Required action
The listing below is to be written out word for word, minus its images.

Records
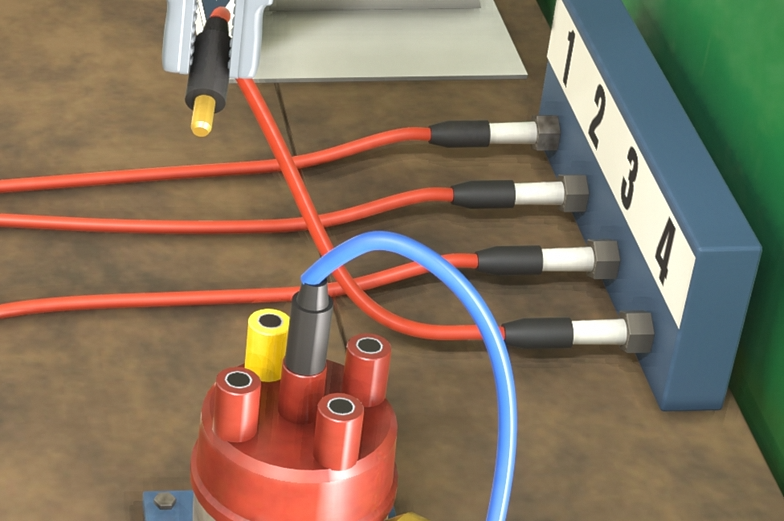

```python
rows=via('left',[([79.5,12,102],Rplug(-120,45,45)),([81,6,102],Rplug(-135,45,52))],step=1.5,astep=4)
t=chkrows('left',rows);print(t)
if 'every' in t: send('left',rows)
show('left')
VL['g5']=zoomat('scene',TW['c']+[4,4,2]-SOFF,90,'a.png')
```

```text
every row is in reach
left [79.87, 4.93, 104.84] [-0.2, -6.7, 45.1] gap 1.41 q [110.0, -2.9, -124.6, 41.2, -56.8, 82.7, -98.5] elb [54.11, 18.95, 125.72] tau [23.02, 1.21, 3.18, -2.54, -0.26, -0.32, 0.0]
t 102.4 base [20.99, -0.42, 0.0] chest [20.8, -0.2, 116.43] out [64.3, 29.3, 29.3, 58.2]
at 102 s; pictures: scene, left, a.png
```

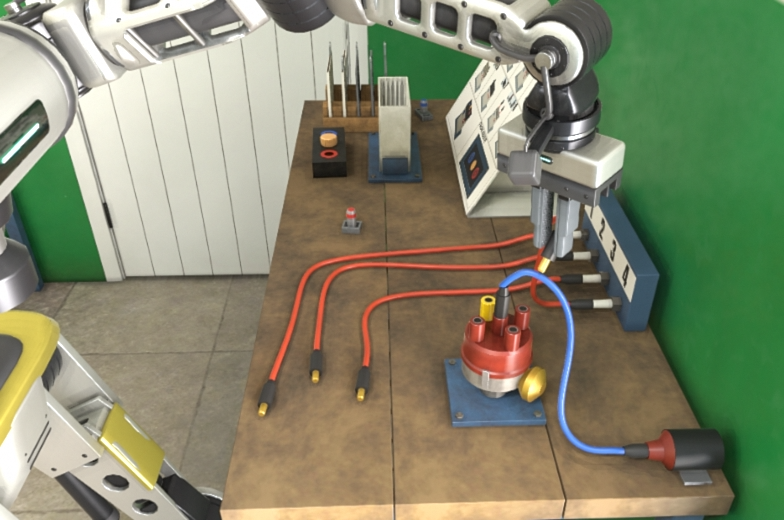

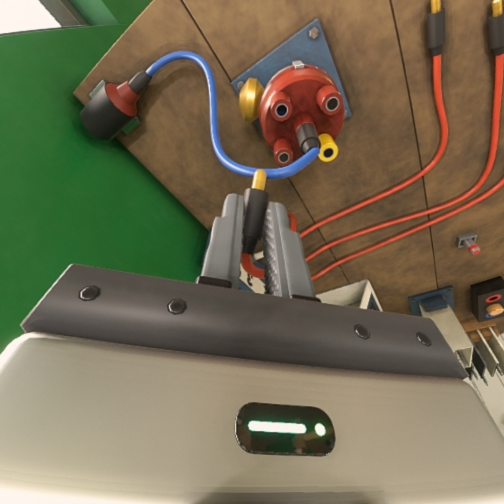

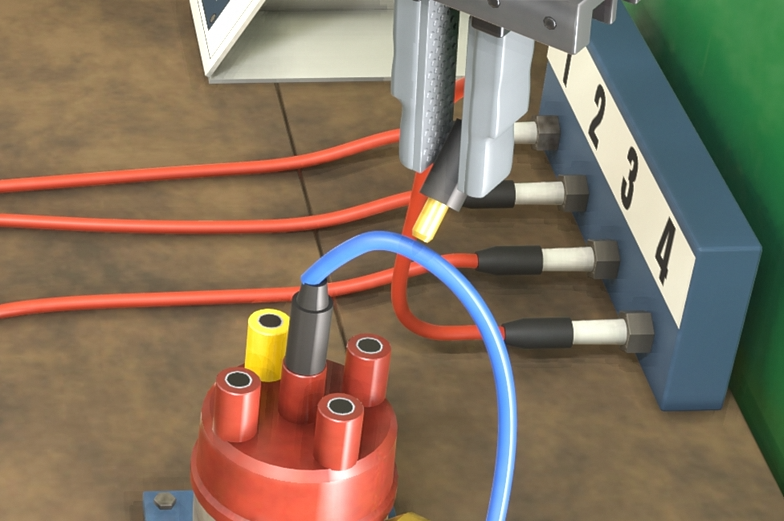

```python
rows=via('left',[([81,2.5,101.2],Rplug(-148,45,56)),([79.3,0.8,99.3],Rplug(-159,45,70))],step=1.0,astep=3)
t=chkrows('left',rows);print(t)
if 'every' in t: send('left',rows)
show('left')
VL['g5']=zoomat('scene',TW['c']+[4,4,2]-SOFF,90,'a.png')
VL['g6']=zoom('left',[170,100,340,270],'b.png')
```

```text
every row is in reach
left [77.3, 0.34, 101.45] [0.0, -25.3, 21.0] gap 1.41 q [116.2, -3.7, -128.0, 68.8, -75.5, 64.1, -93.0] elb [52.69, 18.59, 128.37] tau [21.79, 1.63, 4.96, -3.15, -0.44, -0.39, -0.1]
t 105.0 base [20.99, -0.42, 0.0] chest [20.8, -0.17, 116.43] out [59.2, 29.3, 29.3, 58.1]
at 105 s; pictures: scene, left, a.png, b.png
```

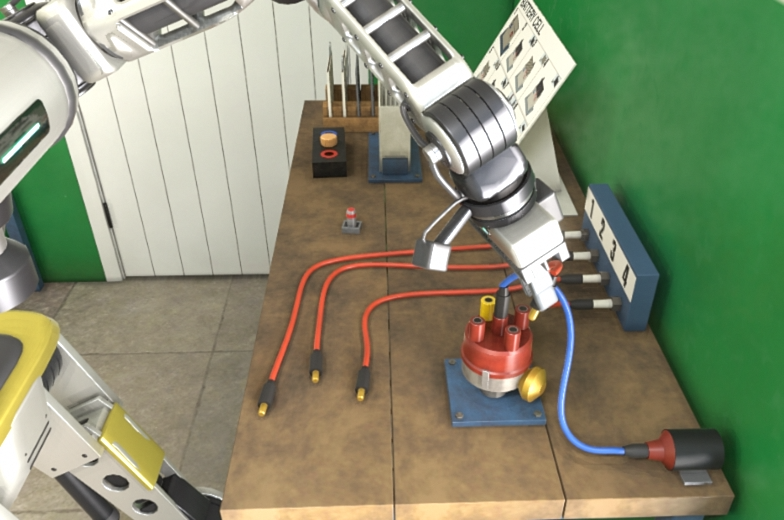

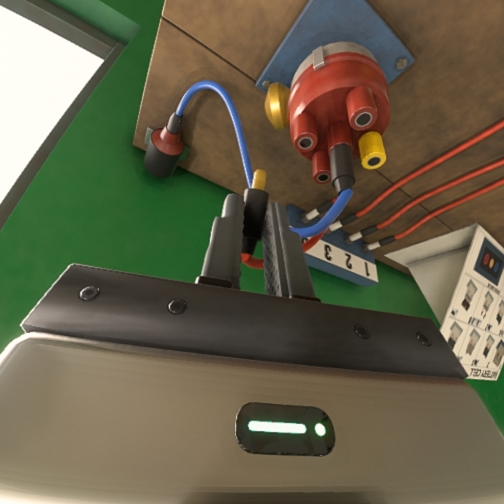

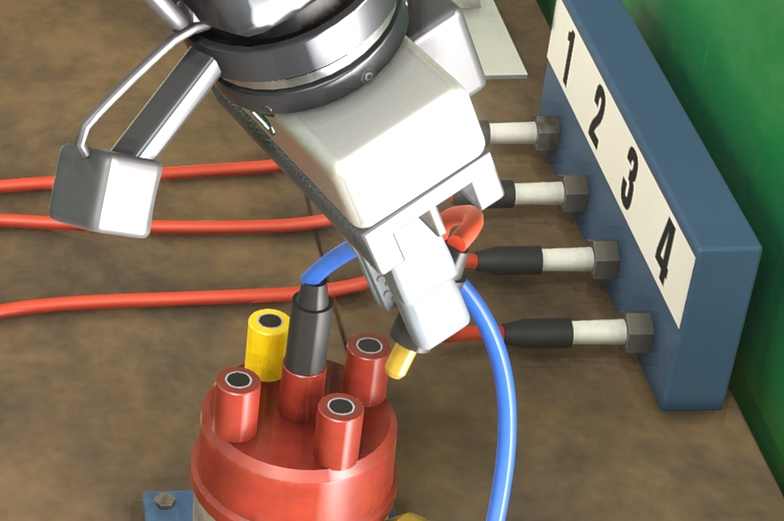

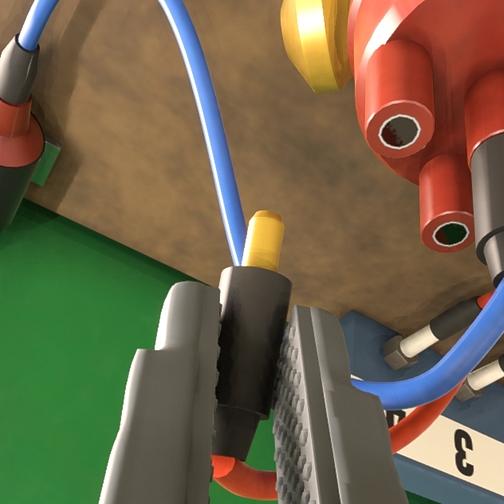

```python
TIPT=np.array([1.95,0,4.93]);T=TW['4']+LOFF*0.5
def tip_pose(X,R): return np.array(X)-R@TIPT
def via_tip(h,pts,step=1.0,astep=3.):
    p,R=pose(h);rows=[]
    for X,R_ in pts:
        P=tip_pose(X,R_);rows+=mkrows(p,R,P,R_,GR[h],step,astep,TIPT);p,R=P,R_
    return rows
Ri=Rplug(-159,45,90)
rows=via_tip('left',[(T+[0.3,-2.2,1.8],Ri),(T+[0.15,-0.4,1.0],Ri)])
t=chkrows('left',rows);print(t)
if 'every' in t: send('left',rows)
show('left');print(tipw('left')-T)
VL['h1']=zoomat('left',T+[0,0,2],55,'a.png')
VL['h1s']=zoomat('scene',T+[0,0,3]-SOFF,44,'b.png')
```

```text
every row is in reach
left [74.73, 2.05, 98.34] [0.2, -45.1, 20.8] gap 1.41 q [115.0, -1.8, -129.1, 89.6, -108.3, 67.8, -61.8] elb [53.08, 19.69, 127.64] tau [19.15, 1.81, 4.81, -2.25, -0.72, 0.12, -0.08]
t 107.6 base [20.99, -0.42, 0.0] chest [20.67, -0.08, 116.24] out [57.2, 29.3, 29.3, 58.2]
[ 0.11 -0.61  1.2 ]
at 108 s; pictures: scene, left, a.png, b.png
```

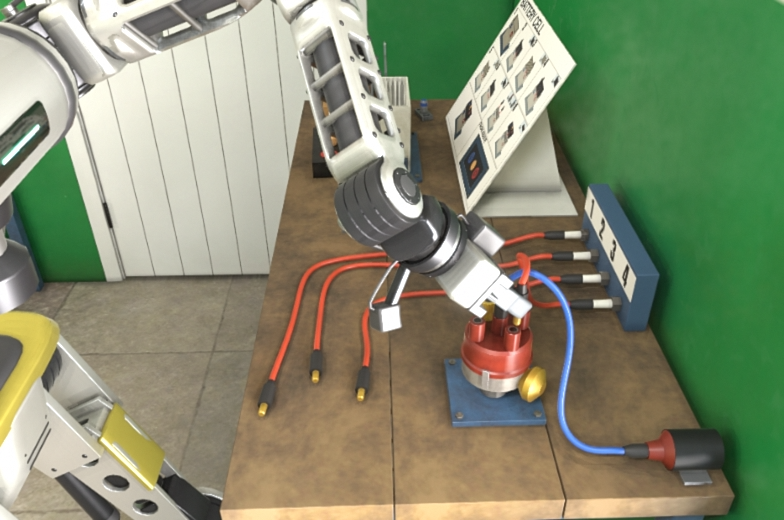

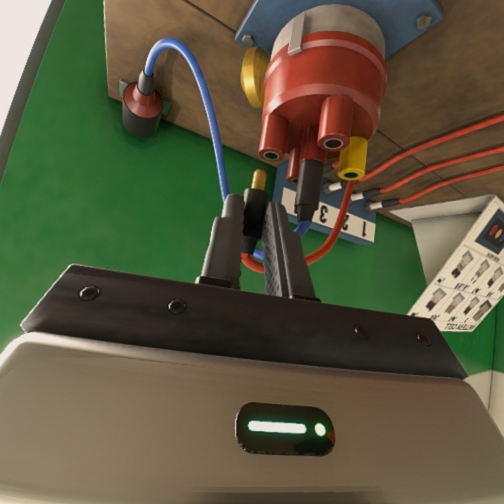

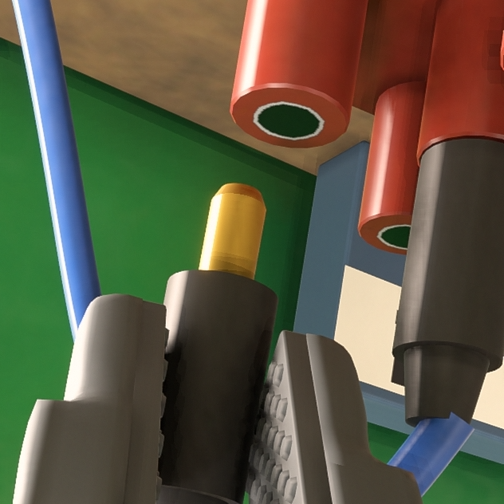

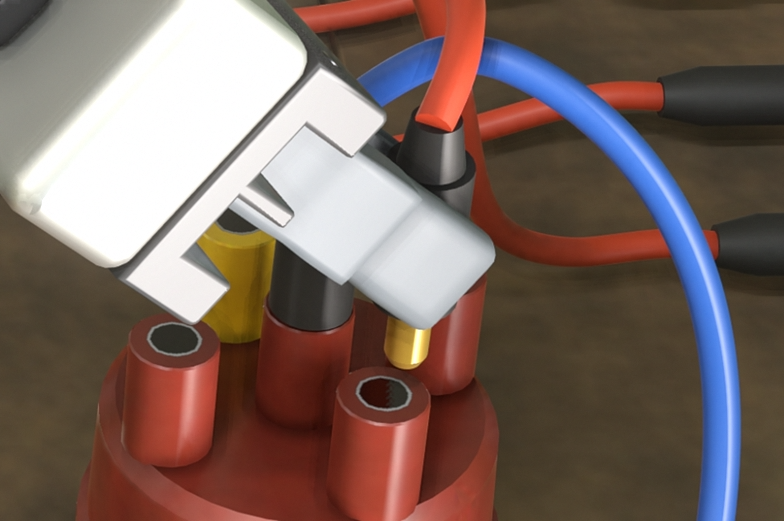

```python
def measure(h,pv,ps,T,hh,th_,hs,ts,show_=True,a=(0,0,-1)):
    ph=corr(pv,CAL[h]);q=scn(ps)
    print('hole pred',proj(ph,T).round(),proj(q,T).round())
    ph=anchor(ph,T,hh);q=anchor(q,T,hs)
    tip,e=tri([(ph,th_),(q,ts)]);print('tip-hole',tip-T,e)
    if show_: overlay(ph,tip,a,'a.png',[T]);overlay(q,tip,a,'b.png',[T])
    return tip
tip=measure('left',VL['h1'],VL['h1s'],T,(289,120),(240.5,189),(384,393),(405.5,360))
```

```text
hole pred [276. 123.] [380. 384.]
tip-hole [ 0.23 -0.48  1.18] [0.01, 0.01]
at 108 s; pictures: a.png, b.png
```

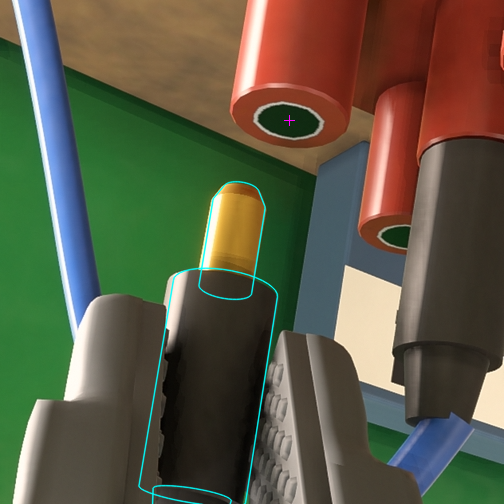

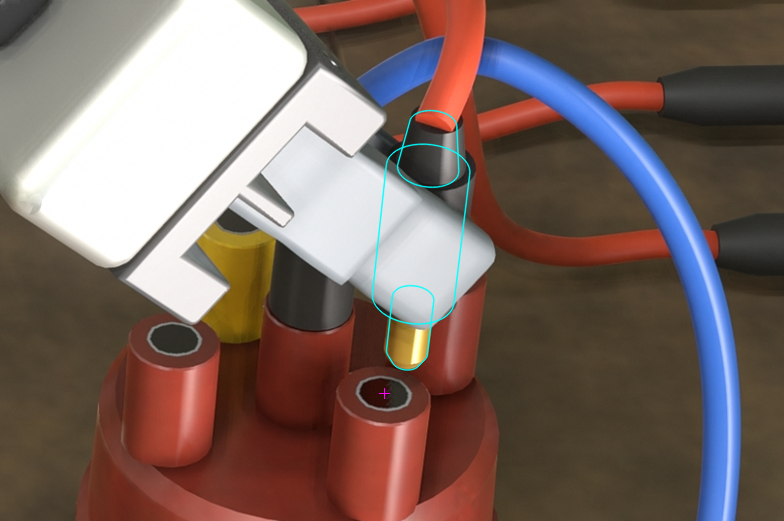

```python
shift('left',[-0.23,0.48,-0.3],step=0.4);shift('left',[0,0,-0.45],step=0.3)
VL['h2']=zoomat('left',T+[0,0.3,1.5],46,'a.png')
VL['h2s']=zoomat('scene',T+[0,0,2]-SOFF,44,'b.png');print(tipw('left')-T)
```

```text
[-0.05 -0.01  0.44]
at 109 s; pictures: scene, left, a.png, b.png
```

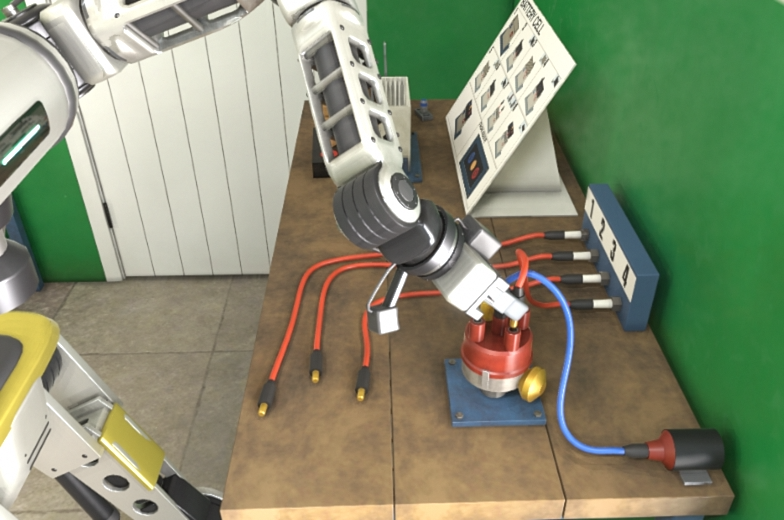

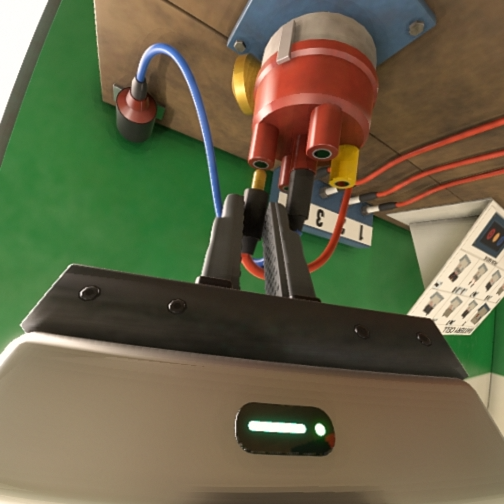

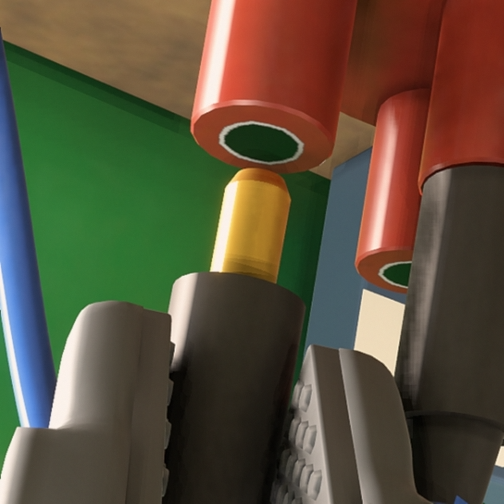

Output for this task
```python
rows=via('left',[([79.5,12,102],Rplug(-120,45,45)),([81,6,102],Rplug(-135,45,52))],step=1.5,astep=4)
t=chkrows('left',rows);print(t)
if 'every' in t: send('left',rows)
show('left')
VL['g5']=zoomat('scene',TW['c']+[4,4,2]-SOFF,90,'a.png')
```

```text
every row is in reach
left [79.87, 4.93, 104.84] [-0.2, -6.7, 45.1] gap 1.41 q [110.0, -2.9, -124.6, 41.2, -56.8, 82.7, -98.5] elb [54.11, 18.95, 125.72] tau [23.02, 1.21, 3.18, -2.54, -0.26, -0.32, 0.0]
t 102.4 base [20.99, -0.42, 0.0] chest [20.8, -0.2, 116.43] out [64.3, 29.3, 29.3, 58.2]
at 102 s; pictures: scene, left, a.png
```




```python
rows=via('left',[([81,2.5,101.2],Rplug(-148,45,56)),([79.3,0.8,99.3],Rplug(-159,45,70))],step=1.0,astep=3)
t=chkrows('left',rows);print(t)
if 'every' in t: send('left',rows)
show('left')
VL['g5']=zoomat('scene',TW['c']+[4,4,2]-SOFF,90,'a.png')
VL['g6']=zoom('left',[170,100,340,270],'b.png')
```

```text
every row is in reach
left [77.3, 0.34, 101.45] [0.0, -25.3, 21.0] gap 1.41 q [116.2, -3.7, -128.0, 68.8, -75.5, 64.1, -93.0] elb [52.69, 18.59, 128.37] tau [21.79, 1.63, 4.96, -3.15, -0.44, -0.39, -0.1]
t 105.0 base [20.99, -0.42, 0.0] chest [20.8, -0.17, 116.43] out [59.2, 29.3, 29.3, 58.1]
at 105 s; pictures: scene, left, a.png, b.png
```





```python
TIPT=np.array([1.95,0,4.93]);T=TW['4']+LOFF*0.5
def tip_pose(X,R): return np.array(X)-R@TIPT
def via_tip(h,pts,step=1.0,astep=3.):
    p,R=pose(h);rows=[]
    for X,R_ in pts:
        P=tip_pose(X,R_);rows+=mkrows(p,R,P,R_,GR[h],step,astep,TIPT);p,R=P,R_
    return rows
Ri=Rplug(-159,45,90)
rows=via_tip('left',[(T+[0.3,-2.2,1.8],Ri),(T+[0.15,-0.4,1.0],Ri)])
t=chkrows('left',rows);print(t)
if 'every' in t: send('left',rows)
show('left');print(tipw('left')-T)
VL['h1']=zoomat('left',T+[0,0,2],55,'a.png')
VL['h1s']=zoomat('scene',T+[0,0,3]-SOFF,44,'b.png')
```

```text
every row is in reach
left [74.73, 2.05, 98.34] [0.2, -45.1, 20.8] gap 1.41 q [115.0, -1.8, -129.1, 89.6, -108.3, 67.8, -61.8] elb [53.08, 19.69, 127.64] tau [19.15, 1.81, 4.81, -2.25, -0.72, 0.12, -0.08]
t 107.6 base [20.99, -0.42, 0.0] chest [20.67, -0.08, 116.24] out [57.2, 29.3, 29.3, 58.2]
[ 0.11 -0.61  1.2 ]
at 108 s; pictures: scene, left, a.png, b.png
```





```python
def measure(h,pv,ps,T,hh,th_,hs,ts,show_=True,a=(0,0,-1)):
    ph=corr(pv,CAL[h]);q=scn(ps)
    print('hole pred',proj(ph,T).round(),proj(q,T).round())
    ph=anchor(ph,T,hh);q=anchor(q,T,hs)
    tip,e=tri([(ph,th_),(q,ts)]);print('tip-hole',tip-T,e)
    if show_: overlay(ph,tip,a,'a.png',[T]);overlay(q,tip,a,'b.png',[T])
    return tip
tip=measure('left',VL['h1'],VL['h1s'],T,(289,120),(240.5,189),(384,393),(405.5,360))
```

```text
hole pred [276. 123.] [380. 384.]
tip-hole [ 0.23 -0.48  1.18] [0.01, 0.01]
at 108 s; pictures: a.png, b.png
```



```python
shift('left',[-0.23,0.48,-0.3],step=0.4);shift('left',[0,0,-0.45],step=0.3)
VL['h2']=zoomat('left',T+[0,0.3,1.5],46,'a.png')
VL['h2s']=zoomat('scene',T+[0,0,2]-SOFF,44,'b.png');print(tipw('left')-T)
```

```text
[-0.05 -0.01  0.44]
at 109 s; pictures: scene, left, a.png, b.png
```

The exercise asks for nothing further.